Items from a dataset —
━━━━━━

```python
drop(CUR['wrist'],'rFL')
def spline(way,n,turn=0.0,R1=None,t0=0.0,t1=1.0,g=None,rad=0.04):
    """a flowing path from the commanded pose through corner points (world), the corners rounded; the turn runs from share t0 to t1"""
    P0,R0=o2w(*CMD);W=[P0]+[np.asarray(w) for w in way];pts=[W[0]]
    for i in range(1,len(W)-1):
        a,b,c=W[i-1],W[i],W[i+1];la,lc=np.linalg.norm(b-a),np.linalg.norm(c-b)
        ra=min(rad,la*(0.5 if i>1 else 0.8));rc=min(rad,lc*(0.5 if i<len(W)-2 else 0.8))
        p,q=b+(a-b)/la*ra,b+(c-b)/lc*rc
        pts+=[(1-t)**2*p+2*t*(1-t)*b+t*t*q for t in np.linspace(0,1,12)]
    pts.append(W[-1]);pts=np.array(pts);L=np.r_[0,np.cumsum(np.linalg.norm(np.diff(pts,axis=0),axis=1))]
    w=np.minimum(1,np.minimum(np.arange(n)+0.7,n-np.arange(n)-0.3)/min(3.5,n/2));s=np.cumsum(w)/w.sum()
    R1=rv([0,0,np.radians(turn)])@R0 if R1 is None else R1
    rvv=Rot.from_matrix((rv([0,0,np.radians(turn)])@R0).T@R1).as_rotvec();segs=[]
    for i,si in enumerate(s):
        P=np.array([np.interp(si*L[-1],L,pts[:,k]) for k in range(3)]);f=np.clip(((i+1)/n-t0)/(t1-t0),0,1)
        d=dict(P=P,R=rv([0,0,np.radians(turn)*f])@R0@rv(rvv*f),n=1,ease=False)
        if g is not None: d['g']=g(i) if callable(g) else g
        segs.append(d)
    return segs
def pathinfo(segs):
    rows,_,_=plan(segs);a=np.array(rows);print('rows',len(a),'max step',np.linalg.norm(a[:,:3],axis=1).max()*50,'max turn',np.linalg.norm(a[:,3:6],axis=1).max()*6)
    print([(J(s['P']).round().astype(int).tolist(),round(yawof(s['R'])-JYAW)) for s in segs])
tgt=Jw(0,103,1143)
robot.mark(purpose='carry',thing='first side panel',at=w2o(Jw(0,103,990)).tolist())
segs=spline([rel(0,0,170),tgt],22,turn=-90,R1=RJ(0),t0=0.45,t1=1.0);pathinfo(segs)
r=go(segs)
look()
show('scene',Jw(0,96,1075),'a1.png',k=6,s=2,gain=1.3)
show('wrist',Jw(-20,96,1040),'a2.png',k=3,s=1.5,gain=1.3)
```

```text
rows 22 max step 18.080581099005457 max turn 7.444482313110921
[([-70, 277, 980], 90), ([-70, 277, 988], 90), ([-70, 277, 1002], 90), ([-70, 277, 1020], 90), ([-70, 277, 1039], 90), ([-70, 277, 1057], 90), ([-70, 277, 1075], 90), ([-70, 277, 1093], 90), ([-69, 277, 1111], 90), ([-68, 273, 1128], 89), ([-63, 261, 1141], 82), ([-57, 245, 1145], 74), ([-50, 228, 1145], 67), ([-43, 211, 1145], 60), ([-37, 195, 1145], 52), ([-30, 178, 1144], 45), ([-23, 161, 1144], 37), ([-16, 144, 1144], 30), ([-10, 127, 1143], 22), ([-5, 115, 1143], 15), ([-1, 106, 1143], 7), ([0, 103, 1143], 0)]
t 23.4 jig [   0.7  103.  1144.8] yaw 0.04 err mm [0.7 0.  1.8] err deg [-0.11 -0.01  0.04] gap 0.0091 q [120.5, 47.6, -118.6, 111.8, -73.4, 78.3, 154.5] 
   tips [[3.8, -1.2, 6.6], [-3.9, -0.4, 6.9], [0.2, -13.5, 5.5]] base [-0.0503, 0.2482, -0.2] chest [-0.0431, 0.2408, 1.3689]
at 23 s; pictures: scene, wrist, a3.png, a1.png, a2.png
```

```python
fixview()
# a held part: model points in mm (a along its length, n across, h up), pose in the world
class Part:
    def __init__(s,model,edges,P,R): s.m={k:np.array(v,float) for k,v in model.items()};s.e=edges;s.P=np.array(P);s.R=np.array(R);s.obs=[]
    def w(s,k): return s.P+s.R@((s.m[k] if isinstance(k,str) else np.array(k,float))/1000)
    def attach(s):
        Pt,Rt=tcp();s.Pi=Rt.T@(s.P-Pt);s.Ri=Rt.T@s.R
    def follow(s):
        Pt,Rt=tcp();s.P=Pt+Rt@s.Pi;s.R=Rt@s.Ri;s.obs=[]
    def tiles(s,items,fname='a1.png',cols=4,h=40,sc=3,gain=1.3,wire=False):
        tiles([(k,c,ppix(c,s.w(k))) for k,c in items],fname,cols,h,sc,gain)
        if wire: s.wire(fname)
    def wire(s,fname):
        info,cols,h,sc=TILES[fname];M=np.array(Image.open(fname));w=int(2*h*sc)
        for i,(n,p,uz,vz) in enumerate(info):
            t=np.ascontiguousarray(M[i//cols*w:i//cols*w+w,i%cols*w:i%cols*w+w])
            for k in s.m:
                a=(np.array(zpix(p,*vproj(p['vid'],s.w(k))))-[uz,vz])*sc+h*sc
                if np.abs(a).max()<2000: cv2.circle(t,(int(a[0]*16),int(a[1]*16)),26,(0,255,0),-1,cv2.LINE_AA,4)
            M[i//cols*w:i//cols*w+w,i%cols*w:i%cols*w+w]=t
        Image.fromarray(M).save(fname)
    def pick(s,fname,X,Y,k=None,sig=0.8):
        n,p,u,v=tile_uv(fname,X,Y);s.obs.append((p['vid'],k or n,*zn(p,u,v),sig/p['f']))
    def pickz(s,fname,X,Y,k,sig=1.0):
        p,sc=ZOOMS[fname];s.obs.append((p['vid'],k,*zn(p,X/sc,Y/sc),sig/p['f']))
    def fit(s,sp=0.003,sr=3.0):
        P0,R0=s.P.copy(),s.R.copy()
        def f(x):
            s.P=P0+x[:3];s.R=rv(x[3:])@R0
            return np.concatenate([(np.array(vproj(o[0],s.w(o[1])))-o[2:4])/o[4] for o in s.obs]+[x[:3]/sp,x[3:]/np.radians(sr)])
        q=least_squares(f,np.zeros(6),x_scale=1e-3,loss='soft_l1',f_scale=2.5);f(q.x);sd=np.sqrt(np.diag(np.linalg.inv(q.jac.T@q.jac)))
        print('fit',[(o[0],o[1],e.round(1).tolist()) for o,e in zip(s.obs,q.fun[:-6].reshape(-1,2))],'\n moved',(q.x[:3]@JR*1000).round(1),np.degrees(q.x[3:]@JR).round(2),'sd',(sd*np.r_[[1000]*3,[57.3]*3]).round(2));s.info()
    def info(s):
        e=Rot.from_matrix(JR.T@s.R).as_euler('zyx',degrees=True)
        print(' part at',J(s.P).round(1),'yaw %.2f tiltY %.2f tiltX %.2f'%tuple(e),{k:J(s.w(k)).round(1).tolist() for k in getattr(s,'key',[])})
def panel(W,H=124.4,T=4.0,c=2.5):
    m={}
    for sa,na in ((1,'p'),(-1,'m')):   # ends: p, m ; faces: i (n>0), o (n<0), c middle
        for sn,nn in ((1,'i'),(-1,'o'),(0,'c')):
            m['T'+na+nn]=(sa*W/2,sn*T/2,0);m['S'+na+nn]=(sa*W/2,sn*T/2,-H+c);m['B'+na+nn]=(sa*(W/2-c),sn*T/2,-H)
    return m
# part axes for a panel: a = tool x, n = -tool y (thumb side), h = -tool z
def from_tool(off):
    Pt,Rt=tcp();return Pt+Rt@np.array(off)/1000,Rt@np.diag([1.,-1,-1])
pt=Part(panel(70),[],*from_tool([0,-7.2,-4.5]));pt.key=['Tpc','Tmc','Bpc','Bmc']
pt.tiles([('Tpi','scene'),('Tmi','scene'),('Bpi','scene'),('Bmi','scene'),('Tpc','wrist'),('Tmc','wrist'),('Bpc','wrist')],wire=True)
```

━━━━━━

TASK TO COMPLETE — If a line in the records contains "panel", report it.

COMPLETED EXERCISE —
robot.mark(purpose='carry',thing='first side panel',at=w2o(Jw(0,103,990)).tolist())
def panel(W,H=124.4,T=4.0,c=2.5):
# part axes for a panel: a = tool x, n = -tool y (thumb side), h = -tool z
pt=Part(panel(70),[],*from_tool([0,-7.2,-4.5]));pt.key=['Tpc','Tmc','Bpc','Bmc']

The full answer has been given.